LAYLA'S POV
I'm still tasting copper from last night's reckoning when I notice that Rafe has moved one seat further away at breakfast again.
He is pulling back and he thinks I haven't noticed.
He’s sitting one seat further at meals – far enough that our thighs no longer brush under the table. He doesn't come to my door at night. He doesn't stand guard near my end of the hallway. When we pass in the corridor, he meets my eyes but doesn't hold them the way he used to – the way that made the air go thick between us and turned my brain to static.
I notice immediately because I've been watching these three men with the same precision I watch Megan's council. I know the difference between Rafe being quiet and Rafe choosing silence. This is the second one, and it started the morning after he slept with me.
Colt notices too. He doesn't say anything directly, but he's started making comments at strategic moments.
"Is it cold in here, or is it just Rafe's end of the table?"
Nobody laughs. And even if I know everyone can feel the charge, nobody wants to name it.
Eli also watches me more than usual lately – like he is trying to solve an equation that involves all four of us. His dark eyes track between me and Rafe like he's measuring the distance and trying to calculate what created it.
And because of all the tension, my training sessions become unbearable.
Rafe still teaches hand-to-hand because he's not the kind of man who abandons a commitment, but the three extra seconds I’d started getting used to are gone. His hands correct my form and release immediately. His chest against my back during hold demonstrations lasts exactly as long as it needs to and not one breath longer. He's precise where he used to be lingering. Professional where he used to be charged.
I hate it. I hate it even more than I hated wanting him.
After our session, when the room is empty and it's just us and the mats and the silence, I say it.
"You're avoiding me."
"I'm not."
The chill runs down my spine instantly with the metallic taste right behind it. My body calls the lie before my brain finishes processing the sentence.
"Yes, you are. And I want to know why."
"Layla–"
"Don't 'Layla' me. Just a few days ago your forehead was against mine and you told me to look at you while you were inside me.

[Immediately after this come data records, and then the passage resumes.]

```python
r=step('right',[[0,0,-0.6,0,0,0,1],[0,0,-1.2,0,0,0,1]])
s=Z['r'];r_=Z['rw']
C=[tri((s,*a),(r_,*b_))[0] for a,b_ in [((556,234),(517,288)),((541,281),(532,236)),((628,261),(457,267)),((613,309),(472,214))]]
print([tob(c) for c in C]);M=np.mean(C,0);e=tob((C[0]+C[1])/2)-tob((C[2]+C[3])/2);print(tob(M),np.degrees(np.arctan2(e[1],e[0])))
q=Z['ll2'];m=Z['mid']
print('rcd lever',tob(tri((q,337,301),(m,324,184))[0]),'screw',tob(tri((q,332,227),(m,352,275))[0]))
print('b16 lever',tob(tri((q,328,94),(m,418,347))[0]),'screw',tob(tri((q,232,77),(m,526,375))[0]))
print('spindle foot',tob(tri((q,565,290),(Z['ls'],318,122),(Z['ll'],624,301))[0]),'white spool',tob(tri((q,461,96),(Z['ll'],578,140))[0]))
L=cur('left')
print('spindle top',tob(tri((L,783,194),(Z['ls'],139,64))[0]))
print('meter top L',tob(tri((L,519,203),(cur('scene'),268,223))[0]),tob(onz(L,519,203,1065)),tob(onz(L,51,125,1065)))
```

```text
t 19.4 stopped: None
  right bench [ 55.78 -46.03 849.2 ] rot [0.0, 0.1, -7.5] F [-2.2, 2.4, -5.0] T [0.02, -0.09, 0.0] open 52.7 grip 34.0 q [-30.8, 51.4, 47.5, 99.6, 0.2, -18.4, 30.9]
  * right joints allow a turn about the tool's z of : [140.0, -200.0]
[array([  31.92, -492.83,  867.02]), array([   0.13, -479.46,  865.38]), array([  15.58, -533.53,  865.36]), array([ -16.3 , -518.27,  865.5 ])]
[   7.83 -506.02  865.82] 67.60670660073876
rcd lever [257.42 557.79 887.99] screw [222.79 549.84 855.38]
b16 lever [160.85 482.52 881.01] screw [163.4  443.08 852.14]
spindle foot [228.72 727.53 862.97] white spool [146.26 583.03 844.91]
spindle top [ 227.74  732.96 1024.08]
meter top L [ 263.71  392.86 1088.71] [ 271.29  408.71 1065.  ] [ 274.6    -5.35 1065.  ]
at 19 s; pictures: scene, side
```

Now you can't sit next to me at breakfast?" I step closer. "What changed?"
His jaw tightens. "Nothing changed."
Another chill. Another lie. My body is practically screaming at me.
"Something is wrong with you." I'm close enough to see the tension in his neck, the way his hand is clenched at his side. "You're not sleeping. You keep pulling your sleeve down. And you're looking at me like being near me is costing you something."
"Drop it."
"No."
"Layla, I said drop it–"
"And I said no." I grab his arm.
He pulls back but I hold on – not hard, just firm – and he lets me because stopping me would mean something he's not ready to explain.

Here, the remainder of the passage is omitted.